4. September 2010

Marginalie: Leseempfehlungen zu Sarrazin (erweiterte und aktualisierte Fassung)

Aus dem Geschwurbel und von Kenntnissen freien Gerede über einen Autor, dessen Buch man erkennbar nicht gelesen, jedenfalls nicht verstanden hat; aus allem diesem "krude" und "dumpf" und "wirr", das allenfalls zur Selbstkennzeichnung der betreffenden Politiker und Journalisten taugen mag, ragen einige Texte heraus. Dokumente der Vernunft in einer Diskussion, die ansonsten von dem beherrscht wird, was man neudeutsch Bauchgefühl nennt.

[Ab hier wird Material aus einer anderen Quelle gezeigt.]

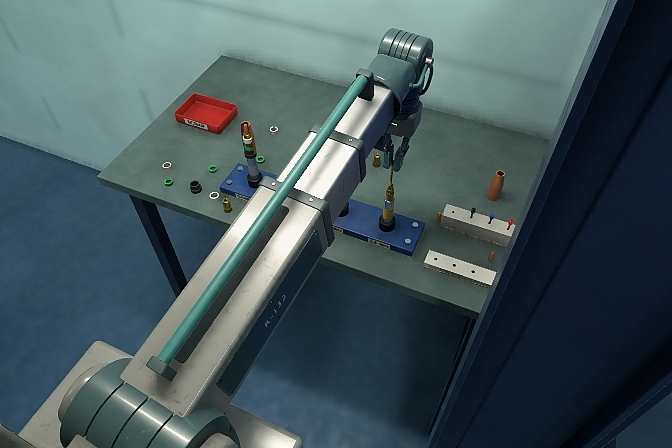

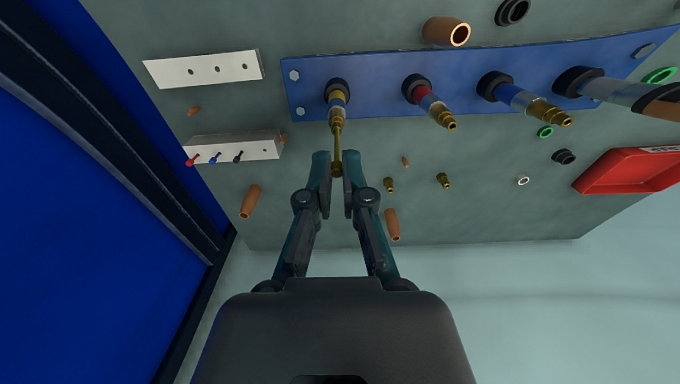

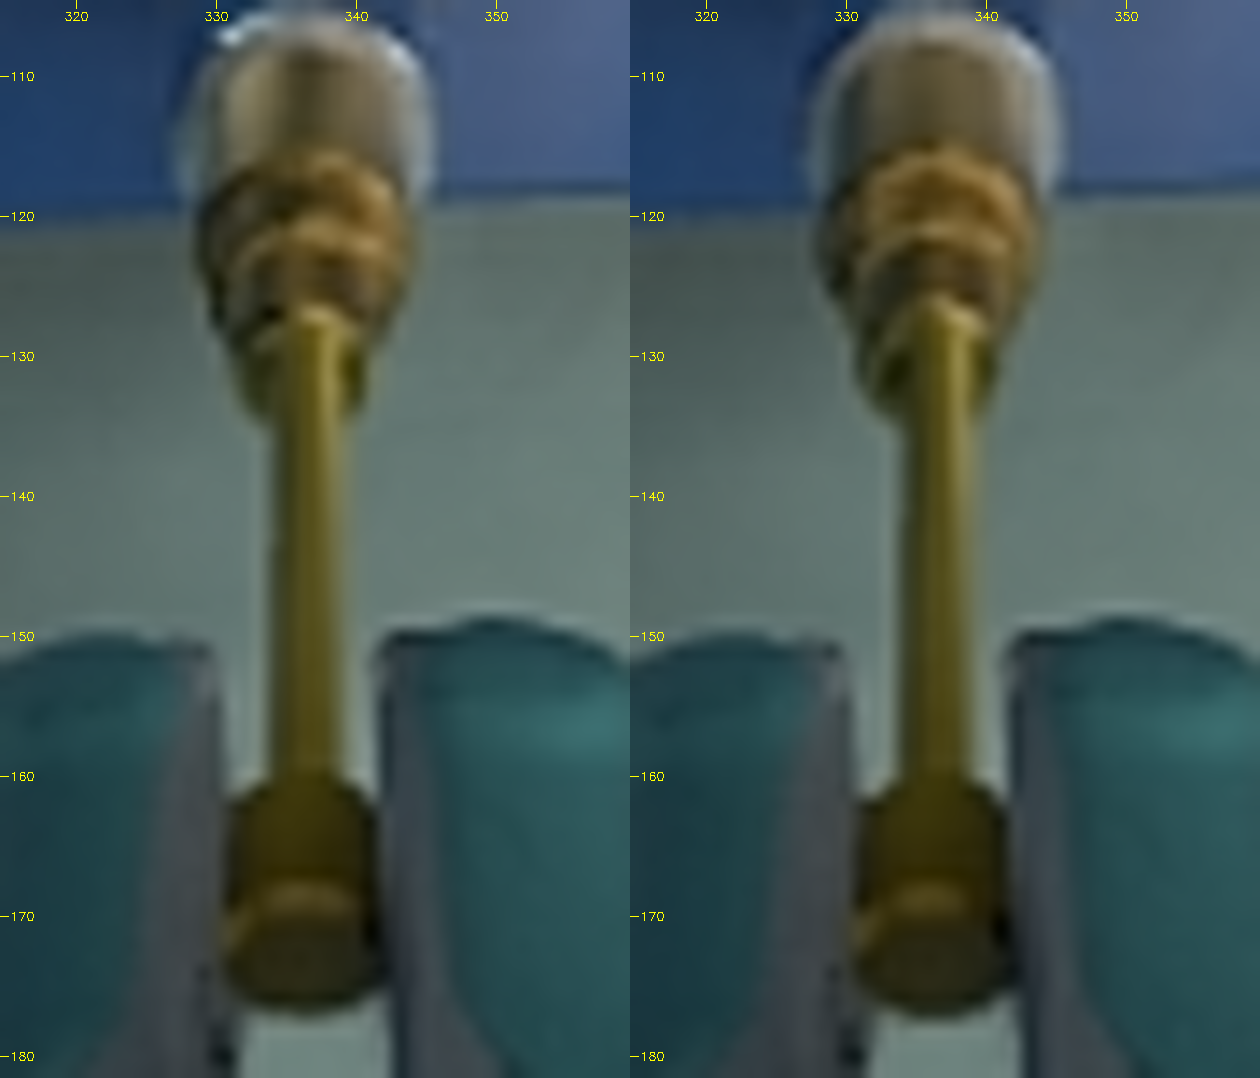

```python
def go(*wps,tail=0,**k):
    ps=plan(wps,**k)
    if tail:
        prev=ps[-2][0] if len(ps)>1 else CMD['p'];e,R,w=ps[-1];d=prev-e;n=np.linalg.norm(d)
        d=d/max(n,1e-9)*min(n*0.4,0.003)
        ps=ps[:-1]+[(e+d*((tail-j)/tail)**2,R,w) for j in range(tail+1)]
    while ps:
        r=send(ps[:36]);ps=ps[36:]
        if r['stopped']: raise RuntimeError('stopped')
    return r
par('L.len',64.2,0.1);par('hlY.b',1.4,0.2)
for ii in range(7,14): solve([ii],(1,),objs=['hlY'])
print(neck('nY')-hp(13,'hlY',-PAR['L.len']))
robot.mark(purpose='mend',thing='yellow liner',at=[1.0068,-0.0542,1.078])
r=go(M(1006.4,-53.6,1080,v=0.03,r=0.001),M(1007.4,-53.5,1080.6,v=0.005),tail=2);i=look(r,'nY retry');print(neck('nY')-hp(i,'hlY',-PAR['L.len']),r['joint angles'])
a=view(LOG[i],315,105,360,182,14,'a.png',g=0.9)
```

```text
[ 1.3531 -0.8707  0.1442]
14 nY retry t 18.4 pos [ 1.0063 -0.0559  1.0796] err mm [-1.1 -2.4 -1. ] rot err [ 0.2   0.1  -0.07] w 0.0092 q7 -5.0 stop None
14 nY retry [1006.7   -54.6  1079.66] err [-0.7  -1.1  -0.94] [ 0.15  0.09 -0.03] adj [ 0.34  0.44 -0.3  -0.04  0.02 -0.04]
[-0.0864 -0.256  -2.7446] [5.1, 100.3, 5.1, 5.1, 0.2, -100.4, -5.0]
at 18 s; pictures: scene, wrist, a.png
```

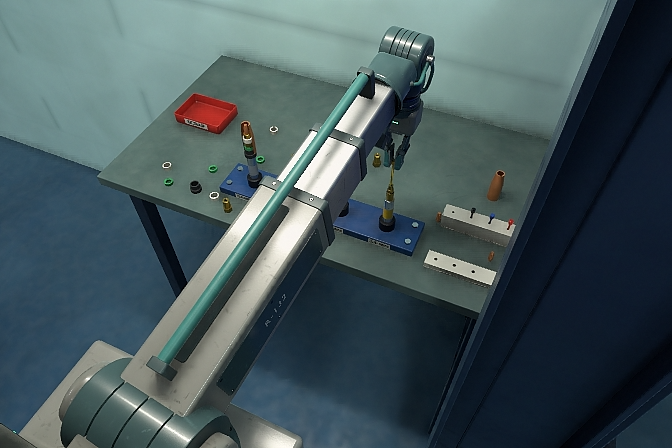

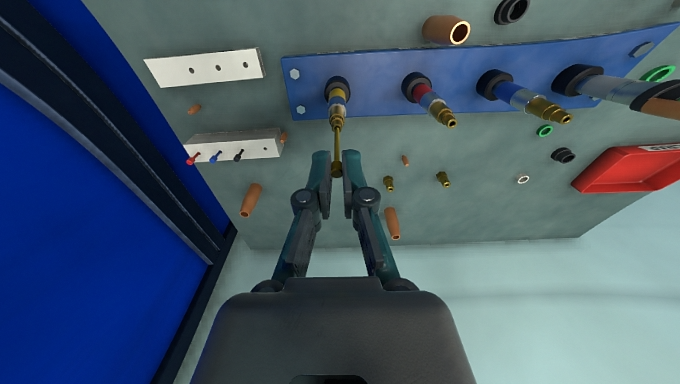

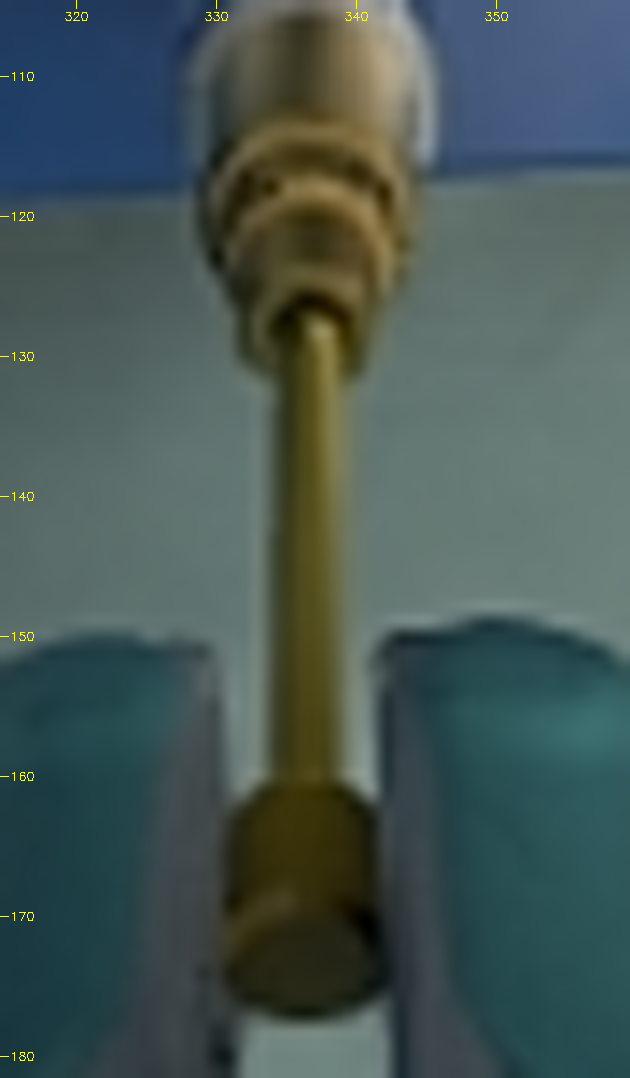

Erstens und auch zuvorderst möchte ich auf einen Artikel hinweisen, der zwar schon einige Tage zurückliegt, der aber mit seiner kühlen Analyse unbedingt Ihre Aufmerksamkeit verdient: Raysons fünf Thesen zu Sarrazin in B.L.O.G. Besonders gut hat mir die dritte These gefallen:
Wer auch immer die einzig wahre Ursache gefunden zu haben meint, seien es die genetische Ausstattung, die religiöse Ausrichtung, die Einkommens- und Vermögensverteilung, der Besitz oder Nichtbesitz an Produktionsmitteln oder sonstwas, hat in Wirklichkeit nichts gefunden.
So ist es; eine Kritik an Sarrazin ist es nicht.



Sodann will ich Sie auf drei Artikel in der FAZ aufmerksam machen; in der Zeitung, die (siehe meine kürzliche Kennzeichnung) immer noch ein Lichtblick in der deutschen Presselandschaft ist.

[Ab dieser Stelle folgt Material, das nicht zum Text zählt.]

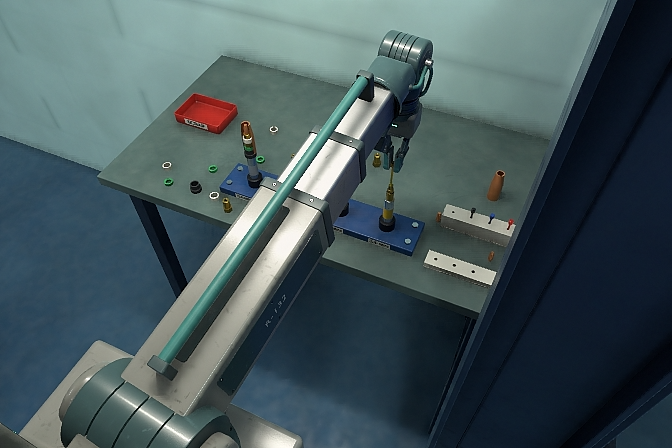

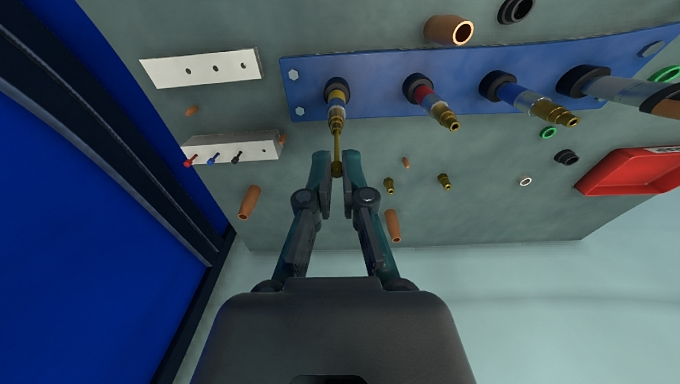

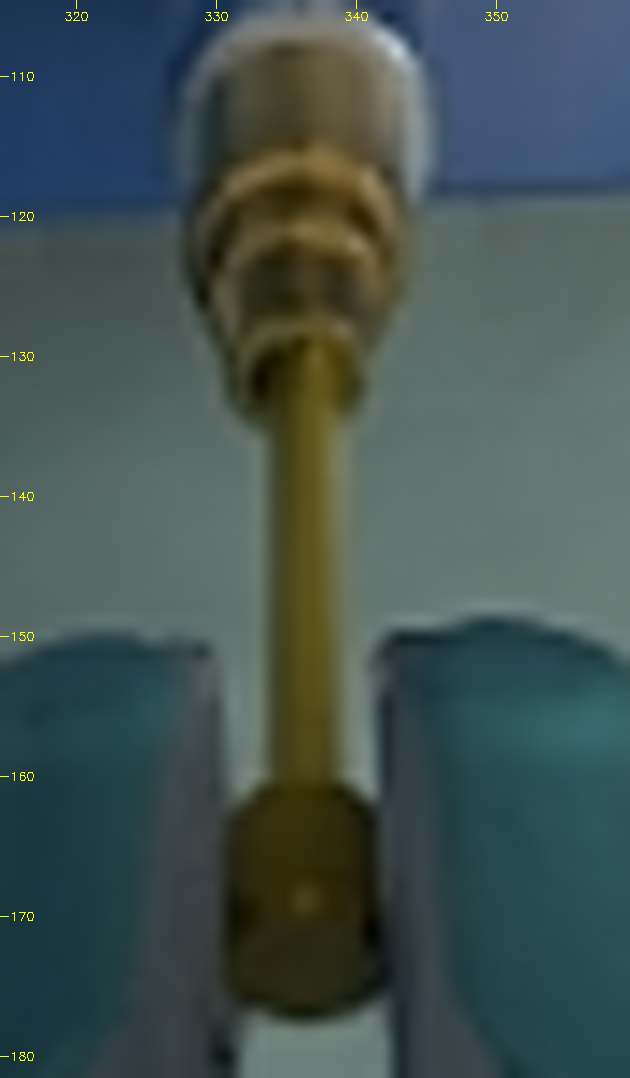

Dort beschrieb in der Ausgabe vom Freitag Berthold Kohler kurz und knackig das Dilemma der SPD, die einerseits gern die Stimmen von eingebürgerten Türken ergattern möchte, die andererseits aber mit diesem Anbiedern Gefahr läuft, angestammte Wähler zu verlieren.

Die Aufgeregtheit in der SPD ist - dies mein Kommentar dazu - in der Tat künstlich und taktischer Art; nur noch übertroffen von der schrillen Quakerei der Renate Künast, die gern im selben Stimmen-Pool baden möchte, um Regierende von Berlin zu werden. Wahltaktik im Gewand einer bigotten Besorgnis.

Von Kohler erscheint in der Wochenendausgabe der FAZ (zuvor schon im Internet zu lesen) ein weiterer Text zum Thema, in dem er ähnlich argumentiert wie ich am Donnerstag in diesem Artikel. Kohler:
Weil Sarrazin, von einer Woge der Unterstützung aus dem breiten Volk getragen, seinen hohen Richtern nicht den Gefallen tun und sich selbst als Problem aus der Welt schaffen wollte, haben jetzt auch diese eines mehr. Als Märtyrer der Meinungsfreiheit und Kronzeuge der Anklage breiter Bevölkerungsschichten wird Sarrazin sie noch lange verfolgen. (...)

Wenn die "Volksparteien" die von Sarrazin aufgegriffenen Sorgen und Ängste nicht schnell ernstnehmen, werden die sich andere Fürsprecher suchen, deren Mäuler sich nicht mit einem Antrag beim Bundespräsidenten stopfen lassen.
Am Freitag stand in der FAZ des weiteren ein Kommentar des Mitherausgebers Günter Nonnenmacher.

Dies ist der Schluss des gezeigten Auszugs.